12. The developing fetus is not rejected by the pregnant mother because

a. the fetus has no antigens that are foreign to the mother's immune system.
b. the mother cannot make antibodies to paternal HLA antigens.
c. the mother's T cells are never exposed to fetal antigens.
d. trophoblast cells express MHC identical to that of the mother.
e. trophoblast cells secrete immunosuppressive cytokines.

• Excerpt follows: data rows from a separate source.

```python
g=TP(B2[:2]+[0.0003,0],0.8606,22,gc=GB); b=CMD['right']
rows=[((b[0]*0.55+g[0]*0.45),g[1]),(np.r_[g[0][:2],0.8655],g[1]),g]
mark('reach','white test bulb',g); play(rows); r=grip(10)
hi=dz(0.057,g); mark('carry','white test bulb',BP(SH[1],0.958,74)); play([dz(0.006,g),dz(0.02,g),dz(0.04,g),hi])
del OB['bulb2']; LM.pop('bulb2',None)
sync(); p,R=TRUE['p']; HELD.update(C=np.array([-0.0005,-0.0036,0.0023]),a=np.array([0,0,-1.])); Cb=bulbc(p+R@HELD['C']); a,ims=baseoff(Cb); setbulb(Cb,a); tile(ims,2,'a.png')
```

13. Side effects of immune suppression include all of the following EXCEPT

a. cancer.
b. hair loss.
c. HAMA response.
d. infections.
e. weight gain.

14. Prednisone is a(n)

a. anti-inflammatory drug.
b. cholesterol drug.
c. cytotoxic drug.
d. drug that blocks T cell activation.
e. steroid inhibitor.

15. It is easier to treat transplant rejection than to treat autoimmunity because

a. HLA antigens are better characterized than autoantigens.
b. mechanisms for graft rejection are better understood than those for autoimmunity.
c. more drugs are available for controlling rejection than for controlling autoimmunity.
d. once an immune response is established it is harder to block.
e. the foreign antigens can be removed with a transplant but not with a self antigen.

Problem

How would monoclonal anti-CD4, anti CD40L, and a fusion protein of CTLA-4 and the Fc region of human antibody inhibit graft rejection? What specific effector cells would they target? Would the inhibition be less likely to increase infection risk than current therapy?